ExoRM 2.3.3

a model for the mass of an exoplanet given the radius

ExoRM

• HomePage: https://github.com/kzhu2099/ExoRM
• Issues: https://github.com/kzhu2099/ExoRM/issues

Author: Kevin Zhu

NOTE: As of June 2, 2025, the optimal SMOOTHING parameter is ~111, and it will only increase. A rough estimate you may use is: (Length of dataset / 1000) * 115, which is what the recommended value is. Feel free to change this number if you find it is not smooth / too smooth.

Features

• continuous radius-mass relationship
• smooth with lower residuals
• simple usage, log10 and linear
• best-fit for Terran, Neptunian, and Jovian

Installation

To install ExoRM, use pip: pip install ExoRM.
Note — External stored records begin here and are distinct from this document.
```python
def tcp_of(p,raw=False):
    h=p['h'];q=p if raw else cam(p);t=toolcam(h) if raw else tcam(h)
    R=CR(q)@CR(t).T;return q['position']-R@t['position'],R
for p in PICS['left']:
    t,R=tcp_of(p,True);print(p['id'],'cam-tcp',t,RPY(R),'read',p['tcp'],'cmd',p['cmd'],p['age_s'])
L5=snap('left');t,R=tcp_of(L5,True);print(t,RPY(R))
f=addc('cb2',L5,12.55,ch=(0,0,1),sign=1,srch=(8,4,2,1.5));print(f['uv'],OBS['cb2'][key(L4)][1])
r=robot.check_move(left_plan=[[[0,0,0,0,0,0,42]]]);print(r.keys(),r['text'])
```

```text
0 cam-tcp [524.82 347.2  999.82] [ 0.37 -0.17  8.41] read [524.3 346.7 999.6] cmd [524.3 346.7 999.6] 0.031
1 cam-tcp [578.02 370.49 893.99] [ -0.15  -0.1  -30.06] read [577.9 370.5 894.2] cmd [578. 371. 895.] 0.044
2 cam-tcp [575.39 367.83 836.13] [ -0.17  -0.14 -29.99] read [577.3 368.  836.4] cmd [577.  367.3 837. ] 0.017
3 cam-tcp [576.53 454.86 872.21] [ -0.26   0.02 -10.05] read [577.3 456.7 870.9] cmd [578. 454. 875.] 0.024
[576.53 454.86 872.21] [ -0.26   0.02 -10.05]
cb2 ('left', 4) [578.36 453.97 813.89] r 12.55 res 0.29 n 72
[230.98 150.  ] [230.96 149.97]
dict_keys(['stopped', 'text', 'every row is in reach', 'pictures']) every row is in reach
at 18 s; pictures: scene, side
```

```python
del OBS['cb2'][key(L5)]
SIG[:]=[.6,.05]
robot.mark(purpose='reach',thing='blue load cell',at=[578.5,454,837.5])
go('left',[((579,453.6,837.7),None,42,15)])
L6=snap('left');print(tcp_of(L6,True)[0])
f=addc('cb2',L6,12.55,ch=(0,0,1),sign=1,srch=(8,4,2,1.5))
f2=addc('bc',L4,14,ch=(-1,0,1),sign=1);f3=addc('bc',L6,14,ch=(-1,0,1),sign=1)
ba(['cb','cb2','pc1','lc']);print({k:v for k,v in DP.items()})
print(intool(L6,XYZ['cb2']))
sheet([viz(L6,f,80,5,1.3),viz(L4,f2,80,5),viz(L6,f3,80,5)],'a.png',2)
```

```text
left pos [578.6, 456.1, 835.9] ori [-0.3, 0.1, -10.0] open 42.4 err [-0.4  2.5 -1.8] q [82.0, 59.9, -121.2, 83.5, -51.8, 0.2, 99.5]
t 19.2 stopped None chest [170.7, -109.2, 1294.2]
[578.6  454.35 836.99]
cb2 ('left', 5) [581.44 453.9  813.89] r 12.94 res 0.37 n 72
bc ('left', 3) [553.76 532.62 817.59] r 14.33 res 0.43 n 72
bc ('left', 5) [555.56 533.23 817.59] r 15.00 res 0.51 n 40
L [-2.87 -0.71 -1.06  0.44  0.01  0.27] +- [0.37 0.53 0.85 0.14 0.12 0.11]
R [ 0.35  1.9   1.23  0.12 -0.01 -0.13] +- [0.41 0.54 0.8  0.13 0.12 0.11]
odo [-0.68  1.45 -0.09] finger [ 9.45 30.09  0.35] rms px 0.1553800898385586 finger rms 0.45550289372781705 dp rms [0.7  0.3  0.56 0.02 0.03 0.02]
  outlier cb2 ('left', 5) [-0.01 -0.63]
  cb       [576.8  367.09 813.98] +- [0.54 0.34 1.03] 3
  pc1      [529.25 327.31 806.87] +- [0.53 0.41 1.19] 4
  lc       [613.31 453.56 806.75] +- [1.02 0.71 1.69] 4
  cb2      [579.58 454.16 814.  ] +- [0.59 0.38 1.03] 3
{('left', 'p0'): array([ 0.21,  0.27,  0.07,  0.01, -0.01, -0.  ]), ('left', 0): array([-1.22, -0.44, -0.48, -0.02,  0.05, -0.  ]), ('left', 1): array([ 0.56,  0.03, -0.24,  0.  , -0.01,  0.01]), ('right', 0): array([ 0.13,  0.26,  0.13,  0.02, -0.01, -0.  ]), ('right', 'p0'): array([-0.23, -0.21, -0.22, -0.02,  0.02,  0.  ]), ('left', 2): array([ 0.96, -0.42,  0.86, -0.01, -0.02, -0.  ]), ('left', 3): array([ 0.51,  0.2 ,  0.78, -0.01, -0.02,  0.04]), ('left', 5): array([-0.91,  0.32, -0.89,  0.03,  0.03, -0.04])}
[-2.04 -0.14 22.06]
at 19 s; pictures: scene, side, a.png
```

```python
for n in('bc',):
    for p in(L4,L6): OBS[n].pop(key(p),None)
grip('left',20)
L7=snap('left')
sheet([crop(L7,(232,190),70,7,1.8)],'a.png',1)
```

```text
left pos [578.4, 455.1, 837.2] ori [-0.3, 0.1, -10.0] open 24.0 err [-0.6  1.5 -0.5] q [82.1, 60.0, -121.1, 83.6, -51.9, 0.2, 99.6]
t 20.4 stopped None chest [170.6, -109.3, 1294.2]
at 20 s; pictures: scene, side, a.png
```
However, many prefer to use a virtual environment.

macOS / Linux:

# make your desired directory
mkdir /path/to/your/directory
cd /path/to/your/directory

# setup the .venv (or whatever you want to name it)
pip install virtualenv
python3 -m venv .venv

# install ExoRM
source .venv/bin/activate
pip install ExoRM

deactivate # when you are completely done

Windows CMD:

# make your desired directory
mkdir C:path\to\your\directory
cd C:path\to\your\directory

# setup the .venv (or whatever you want to name it)
pip install virtualenv
python3 -m venv .venv

# install ExoRM
.venv\Scripts\activate
pip install ExoRM

deactivate # when you are completely done

Usage

To first begin using ExoRM, the data and model must be initialized. This is due to the constant discovery of new exoplanets, adding to the data.

Furthermore, this requires periodic updating to include the most recent information.

Simply run get_data() and initialize_model(). Note: import those by using from ExoRM.get_data import get_data() and from ExoRM.initialize_model() import initialize_model(). initialization requires a smoothing amount, which is set to 280 (SEE NOTE) but should be increased when there is more data. A plot of the model will be shown for you to see. Both are stored in your OS's Application Data for ExoRM. ExoRM provides built in functions to retrieve from this folder.

To use the model, call ExoRM.load_model() which returns the model from the filepath. If you wish, you may use model.save(...) to save it to your own directory.

Note that all files saved are located in /Users/<username>/Library/Application Support/ExoRM for macOS and C:\Users\<username>\AppData\Local\ExoRM\ExoRM for windows.

The model supports log10 and linear scale in earth radii. When using the model([...]), .__call__([...]), or .predict([...]), the log10 scale is used. Linear predictions are used in .predict_linear([...]).

The high amount of uncertainty can be accessed from ExoRM. We used another Univariate spline to calculate error (abs(residuals)). Also, this spline has the same degree as what you input at the beginning but half the smoothing. Because there is high overfitting near the edges of the data, the top 99th percentile is removed. Generally, the log error increase as the log radius increases. Estimate the error by using model.error([...]) and model.linear_error([...]). Note that this values is the second standard deviation at a point, calculated by multiplying the spline error by the sqrt of pi / 2.

ExoRM's data limitations required overrides for certain areas. By default, override_min() and override_max() are set to the inverse power law relationship found by Chen and kipping (2017). The transition points to those are smooth and are calculated to be the closest intersection between the model and the relationship.

An example is seen in the example.ipynb. Deep analysis is seen in comparison.ipynb, showing statistical results and a comparison with Forecaster.

License

The License is an MIT License found in the LICENSE file.